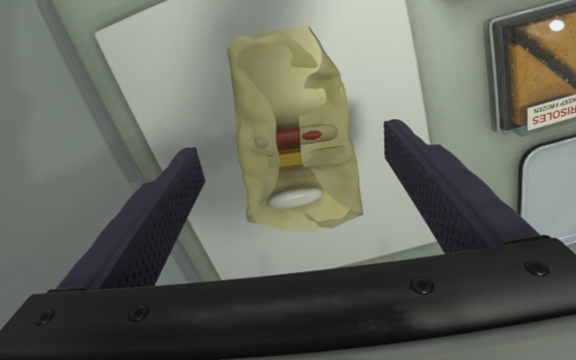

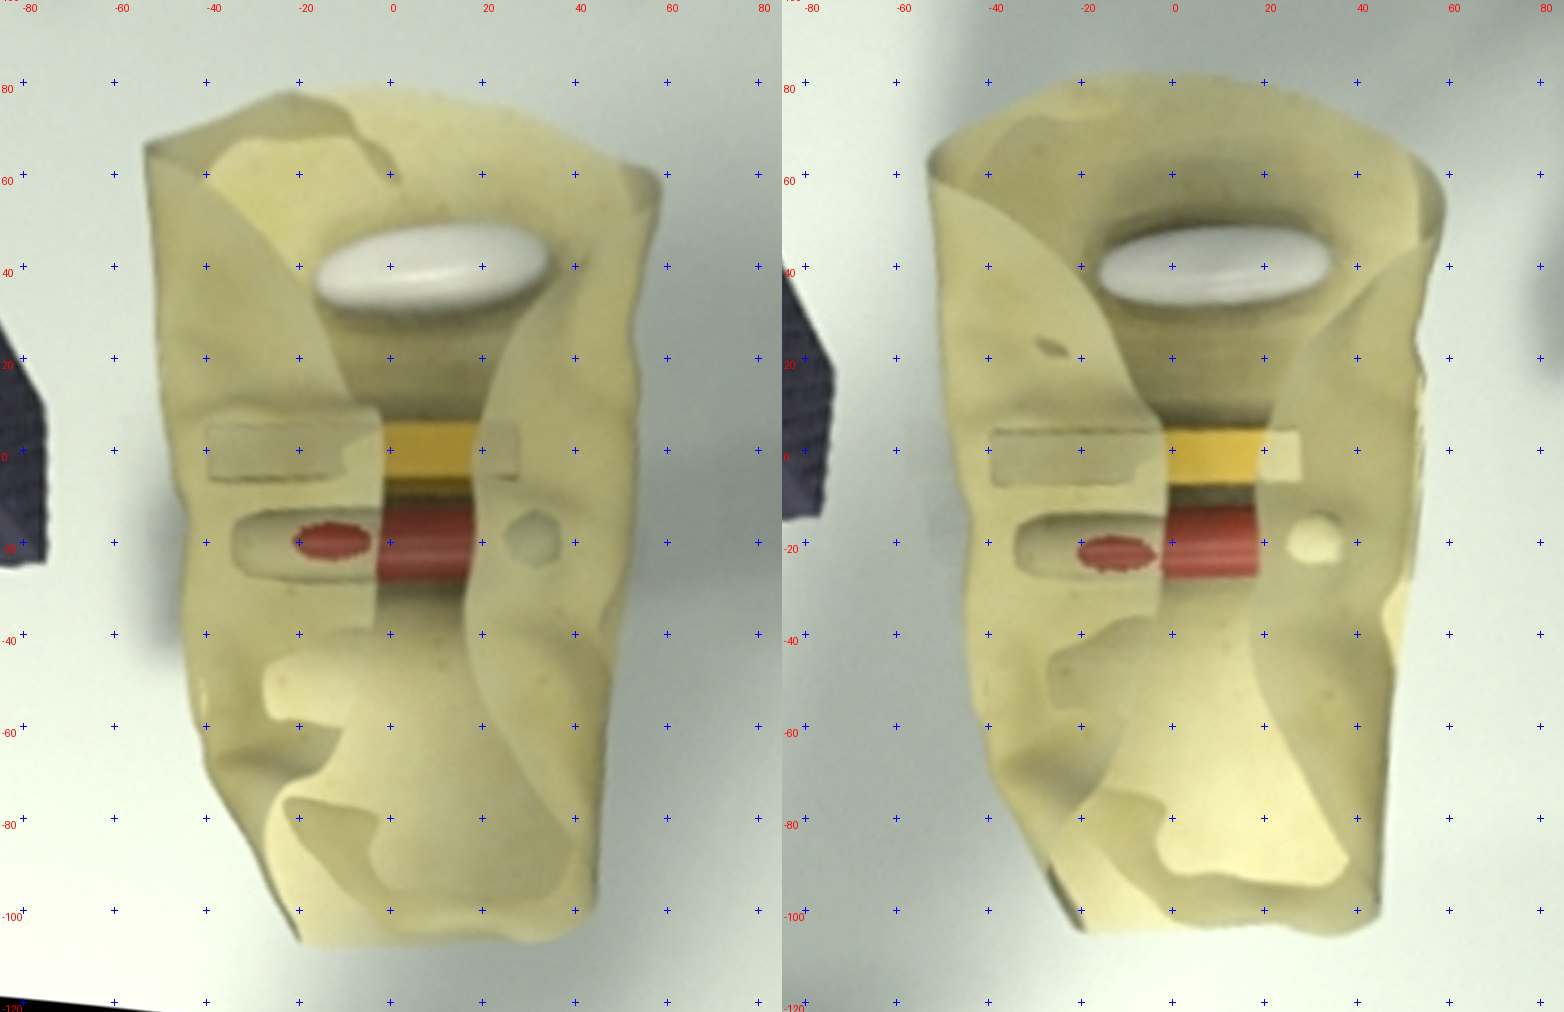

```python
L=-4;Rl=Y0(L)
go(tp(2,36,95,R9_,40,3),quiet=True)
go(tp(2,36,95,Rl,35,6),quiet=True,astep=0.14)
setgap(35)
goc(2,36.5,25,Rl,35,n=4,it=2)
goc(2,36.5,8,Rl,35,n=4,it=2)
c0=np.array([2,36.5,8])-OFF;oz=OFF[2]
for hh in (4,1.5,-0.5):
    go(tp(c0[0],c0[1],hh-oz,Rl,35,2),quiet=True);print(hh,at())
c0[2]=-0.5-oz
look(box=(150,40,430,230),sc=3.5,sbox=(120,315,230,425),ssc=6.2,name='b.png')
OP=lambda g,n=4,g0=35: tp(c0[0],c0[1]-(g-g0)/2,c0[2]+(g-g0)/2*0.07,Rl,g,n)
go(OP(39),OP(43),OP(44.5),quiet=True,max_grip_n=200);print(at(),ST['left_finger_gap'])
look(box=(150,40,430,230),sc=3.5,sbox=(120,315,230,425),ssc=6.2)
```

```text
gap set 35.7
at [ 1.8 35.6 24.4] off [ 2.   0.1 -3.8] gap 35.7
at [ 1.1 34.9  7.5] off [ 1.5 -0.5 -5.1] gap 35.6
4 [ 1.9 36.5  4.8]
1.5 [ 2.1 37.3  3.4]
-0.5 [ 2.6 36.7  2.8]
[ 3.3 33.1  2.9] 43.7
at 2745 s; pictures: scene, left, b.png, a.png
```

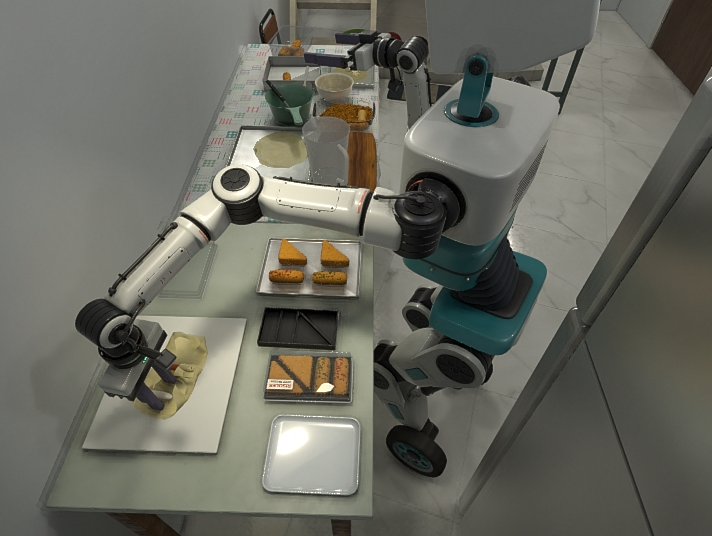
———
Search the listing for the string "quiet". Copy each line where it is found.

go(tp(2,36,95,R9_,40,3),quiet=True)
go(tp(2,36,95,Rl,35,6),quiet=True,astep=0.14)
    go(tp(c0[0],c0[1],hh-oz,Rl,35,2),quiet=True);print(hh,at())
go(OP(39),OP(43),OP(44.5),quiet=True,max_grip_n=200);print(at(),ST['left_finger_gap'])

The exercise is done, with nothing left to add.